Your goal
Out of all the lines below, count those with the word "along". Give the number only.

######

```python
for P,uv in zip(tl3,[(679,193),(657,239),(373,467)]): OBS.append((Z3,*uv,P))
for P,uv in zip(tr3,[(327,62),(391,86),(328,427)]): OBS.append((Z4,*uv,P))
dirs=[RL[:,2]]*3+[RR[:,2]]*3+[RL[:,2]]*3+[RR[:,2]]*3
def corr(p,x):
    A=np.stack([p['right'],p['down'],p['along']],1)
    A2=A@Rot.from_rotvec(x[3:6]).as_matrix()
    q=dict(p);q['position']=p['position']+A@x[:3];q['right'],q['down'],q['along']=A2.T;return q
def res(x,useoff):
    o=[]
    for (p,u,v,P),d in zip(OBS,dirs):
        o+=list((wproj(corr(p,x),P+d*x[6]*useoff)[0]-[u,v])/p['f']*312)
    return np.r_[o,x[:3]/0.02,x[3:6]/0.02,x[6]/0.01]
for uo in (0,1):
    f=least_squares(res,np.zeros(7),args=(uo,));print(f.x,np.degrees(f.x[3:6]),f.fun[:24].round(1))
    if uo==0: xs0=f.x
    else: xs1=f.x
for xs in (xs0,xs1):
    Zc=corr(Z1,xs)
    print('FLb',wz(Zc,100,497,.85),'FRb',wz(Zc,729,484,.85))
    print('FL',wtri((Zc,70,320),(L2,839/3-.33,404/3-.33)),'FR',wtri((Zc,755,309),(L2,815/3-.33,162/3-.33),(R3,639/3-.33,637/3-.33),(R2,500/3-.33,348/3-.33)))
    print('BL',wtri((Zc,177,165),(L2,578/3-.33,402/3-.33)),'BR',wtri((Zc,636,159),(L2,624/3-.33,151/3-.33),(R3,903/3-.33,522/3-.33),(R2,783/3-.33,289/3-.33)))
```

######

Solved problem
2